Transport properties of Ce2Ni2Sn and Ce2Pd2.05Sn0.95 Kondo lattice systems

We report experimental data on thermoelectric power S, electrical resistivity ρ, and the magnetoresistivity of the antiferromagnet Kondo stannides Ce2Ni2Sn (TN=4.7 K) and Ce2Pd2.05Sn0.95 (TN=4.7 K). The essential features of the S(T) curves resemble those of heavy fermion systems such as CeCu2Si2: a broad and positive maximum at intermediate temperatures, followed by a sharper negative minimum at lower temperatures. S values are is considerably smaller in Ce2Pd2.05Sn0.95 than in Ce2Ni2Sn. The positive peak originates from the incoherent Kondo scattering by the excited crystal field levels of the Ce ion ground state. The negative peak might be related to the shape of the density of states associated with the Abrikosov–Suhl resonance. The change of sign in S(T) between its minimum and maximum at T* can be assigned to the fact that the Fermi level sinks below the upper band at T>T*. This behavior and the maximum observed in the ρ(T) curve at this temperature can be discussed in terms of the electron polaron model, although one must also take into account the crystal field effect.

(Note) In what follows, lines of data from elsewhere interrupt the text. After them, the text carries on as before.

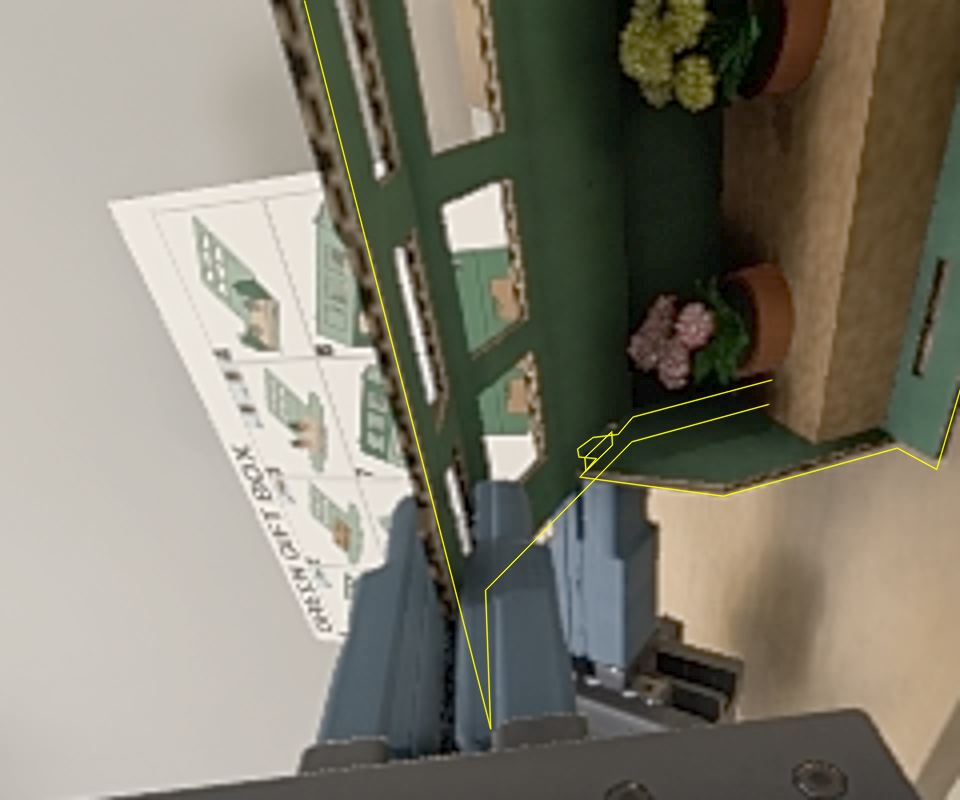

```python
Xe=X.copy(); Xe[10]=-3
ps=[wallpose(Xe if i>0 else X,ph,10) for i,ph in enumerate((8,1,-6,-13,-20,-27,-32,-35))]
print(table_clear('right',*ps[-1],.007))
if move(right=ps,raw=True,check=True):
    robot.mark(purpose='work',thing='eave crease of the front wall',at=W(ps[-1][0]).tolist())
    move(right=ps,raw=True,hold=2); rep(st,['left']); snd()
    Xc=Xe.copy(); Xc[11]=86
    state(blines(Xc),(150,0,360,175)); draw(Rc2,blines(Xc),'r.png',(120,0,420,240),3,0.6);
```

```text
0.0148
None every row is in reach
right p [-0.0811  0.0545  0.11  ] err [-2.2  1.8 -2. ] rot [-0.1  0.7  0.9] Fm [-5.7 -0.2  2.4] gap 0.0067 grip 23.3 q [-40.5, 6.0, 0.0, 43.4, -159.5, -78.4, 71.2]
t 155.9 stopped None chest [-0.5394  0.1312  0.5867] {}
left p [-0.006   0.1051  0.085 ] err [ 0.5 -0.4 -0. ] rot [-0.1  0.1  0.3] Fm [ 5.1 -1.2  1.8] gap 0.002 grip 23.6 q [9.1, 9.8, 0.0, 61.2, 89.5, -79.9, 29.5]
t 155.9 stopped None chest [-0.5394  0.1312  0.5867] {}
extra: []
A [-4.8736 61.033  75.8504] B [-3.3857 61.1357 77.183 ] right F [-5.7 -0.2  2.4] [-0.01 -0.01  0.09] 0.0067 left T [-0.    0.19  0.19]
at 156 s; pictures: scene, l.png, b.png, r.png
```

The role played by the crystal field effect, which is more important in Ce2Pd2.05Sn0.95, is analyzed for this compound, providing the magnitude of the crystal field splitting. Magnetoresistivity was also measured in both compounds. The results are consistent with the important role of the Kondo effect at low temperatures and suggest the splitting of the double degenerate bands at T>T*.